Eliseu Luiz de Queiroz, pai da vítima, uma jovem de 23 anos, grávida de três meses, contou à Reportagem do Blog que o marido havia saído para o trabalho e deixou a porta da casa apenas encostada.

Manoel de Jesus

Em seguida, ela foi tomar banho e ouviu um barulho; imaginando que o marido havia retornado por algum motivo, saiu do banheiro e deu de cara com o acusado, nu. Segundo relato da vítima, ele partiu para cima dela, tentando estuprá-la, mas ela reagiu e entrou em luta corporal com ele.

Em meio à confusão, a vítima passou a gritar por socorro, chamando a atenção dos vizinhos, que correram em auxílio, fazendo com que Manoel de Jesus fugisse em desabalada carreira. Entretanto, a Polícia Militar o localizou e o prendeu.

Ouvido pela Reportagem, Manoel de Jesus diz que nada disso aconteceu, que sequer encostou na jovem e que está sendo vítima de injustiça. “Mentira, mano, tá ligado?”, disse ele, contando que bebeu e depois foi para casa dormir, sendo surpreendido pela polícia com a acusação de tentativa de estupro. O rapaz, que não tem passagem pela polícia, afirma ser ajudante de pedreiro e afirma trabalhar em uma empreiteira da Vale.
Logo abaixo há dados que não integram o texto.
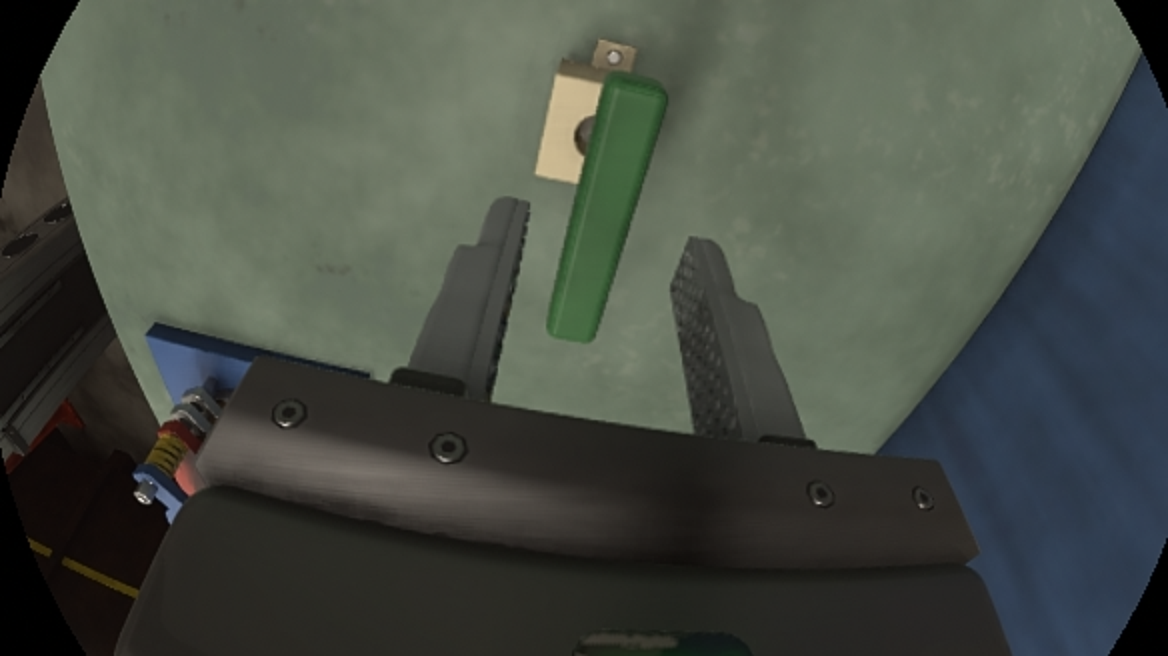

Jesus, entretanto, foi reconhecido pela jovem, que, segundo seu pai, corre o risco de abortar pelo susto que passou. Na DP, a jovem estava muito nervosa, em companhia também do marido.

Assaltantes presos 

O trabalho do Sargento Adenilson e do Cabo Rabelo, entretanto, não parou por aí. Por volta das 11h30, também de hoje, o Disque-Denúncia foi informado de que uma dupla estava “metendo o bicho” pela cidade, assaltando quem aparecesse pela frente.
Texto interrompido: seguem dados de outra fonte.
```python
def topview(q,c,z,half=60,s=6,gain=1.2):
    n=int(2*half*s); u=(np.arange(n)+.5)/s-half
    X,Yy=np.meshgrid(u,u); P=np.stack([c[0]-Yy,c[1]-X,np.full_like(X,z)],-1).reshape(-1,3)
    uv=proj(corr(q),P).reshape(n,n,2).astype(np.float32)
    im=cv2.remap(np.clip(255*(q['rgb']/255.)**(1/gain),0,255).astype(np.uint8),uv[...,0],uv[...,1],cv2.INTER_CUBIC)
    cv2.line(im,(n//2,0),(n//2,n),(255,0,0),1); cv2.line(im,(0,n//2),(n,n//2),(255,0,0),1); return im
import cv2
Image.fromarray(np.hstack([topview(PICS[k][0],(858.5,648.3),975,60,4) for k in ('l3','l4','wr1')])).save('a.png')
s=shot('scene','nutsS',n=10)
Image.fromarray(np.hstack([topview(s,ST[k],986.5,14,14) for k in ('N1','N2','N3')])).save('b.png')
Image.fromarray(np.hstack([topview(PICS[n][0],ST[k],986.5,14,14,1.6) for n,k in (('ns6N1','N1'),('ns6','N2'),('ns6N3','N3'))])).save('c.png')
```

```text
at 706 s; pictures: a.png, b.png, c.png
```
Com informações sobre as características da motocicleta roubada que os assaltantes conduziam (marca, cor e placa), e também da dupla, a equipe passou a fazer buscas. Jhony Silva dos Santos, 19 anos, e Giovanni Costa de Morais, 18, foram encontrados abastecendo em um posto de combustíveis da VS-10. Imediatamente, foi dada voz de prisão à dupla, que estava desarmada e não reagiu.
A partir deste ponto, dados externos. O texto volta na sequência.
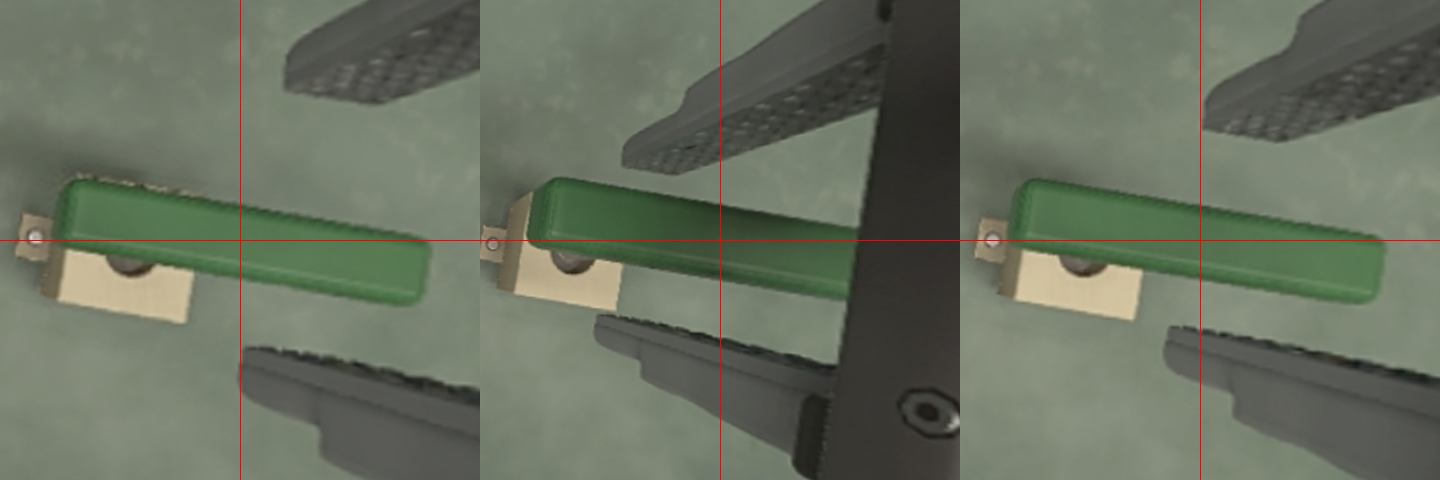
“Eles fazem parte de uma quadrilha. Nenhum cidadão, mulher ou criança pode andar com celular que eles roubam. Tem uma filmagem mostrando eles em ação, e três senhoras mais um rapaz já compareceram à delegacia e reconheceram os dois como assaltantes,” disse o policial.

Procurados pela Reportagem do Blog, na Delegacia de Polícia Civil, para que contassem sua versão, tanto Jhony quanto Giovanni preferiram ficar calados.